Dumm gelaufen ist für Microsoft eine Werbekampagne, die in den USA für Negativschlagzeilen sorgte. Händler sollten Namen und Adressen von gewerblichen Kunden preisgeben, die sich nach PCs ohne Windows-Betriebssystem erkundigten. Für jeden Hinweis gab es einen Punkt, für 50 Punkte konnten sich die Händler Präsente aussuchen, vom Microsoft-Spiel bis zum Grillbesteck. Die Aufforderung wurde als unfair empfunden und blieb bei den Händlern ohne Resonanz. Dafür war das Presseecho umso größer. In den USA sind fast alle Hersteller per Vertrag mit Microsoft verpflichtet, ihren PCs ein Windows-System beizulegen, selbst wenn der Kunde Linux installieren will.

Über eine besorgniserregende Zunahme der Raubkopien klagt die Business Software Alliance (BSA). Sie meldet für Deutschland den "höchsten Schaden in Westeuropa" und schätzt, es werde "fast ein Drittel der Business-Software in der Bundesrepublik illegal eingesetzt". Die Gruselmeldung relativiert sich beim Blick auf die Details: So rechnet die Allianz nur mit Verkaufszahlen von US-Herstellern, deutsche Software zählt nicht.

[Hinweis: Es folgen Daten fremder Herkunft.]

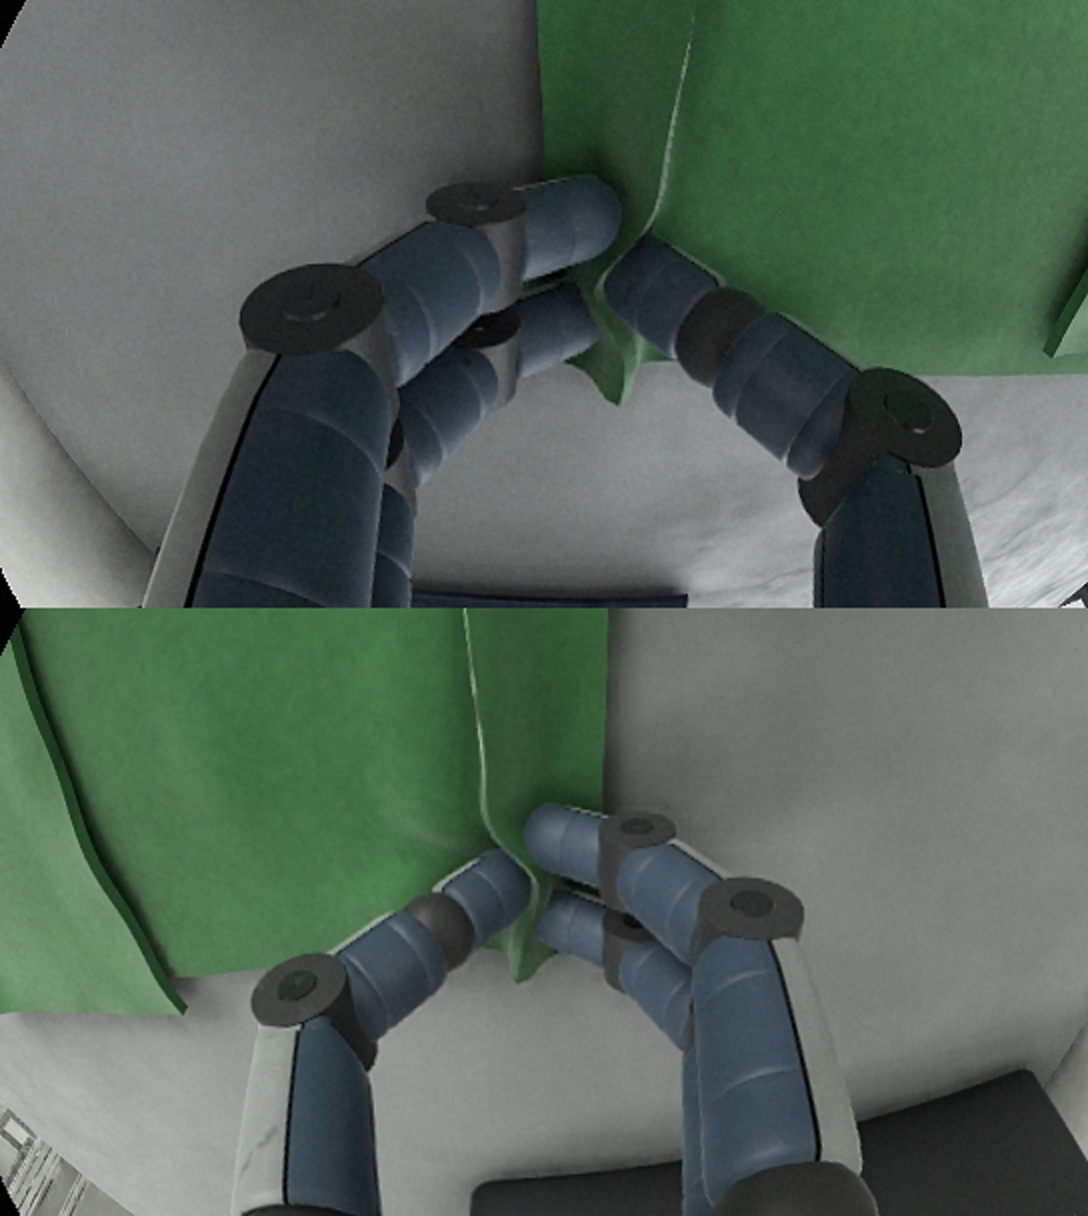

Die Zahl der installierten PCs wird anhand eines "White-Collar-Faktors" der Büroangestellten hochgerechnet, und den setzt die BSA für Deutschland besonders hoch an. Würde man die Zahlen ohne diese Gewichtung betrachten, so läge Deutschland auf einem der hinteren Plätze.

Wiederholungen alter Fernsehserien sind beliebt und preiswert, doch stören sie mitunter das Werbeumfeld. Die Bildspezialisten von Princeton Video (ZEIT Nr. 21/01) haben nun einen neuen Trick entwickelt: Sie kopieren Werbung für heutige Produkte in die alten Filme hinein. Computerberechnete Logos und Werbeschriften fügen sich unauffällig ins Bild. AOL Time Warner und Vivendi Universal melden schon ein enormes Interesse der Werbewirtschaft.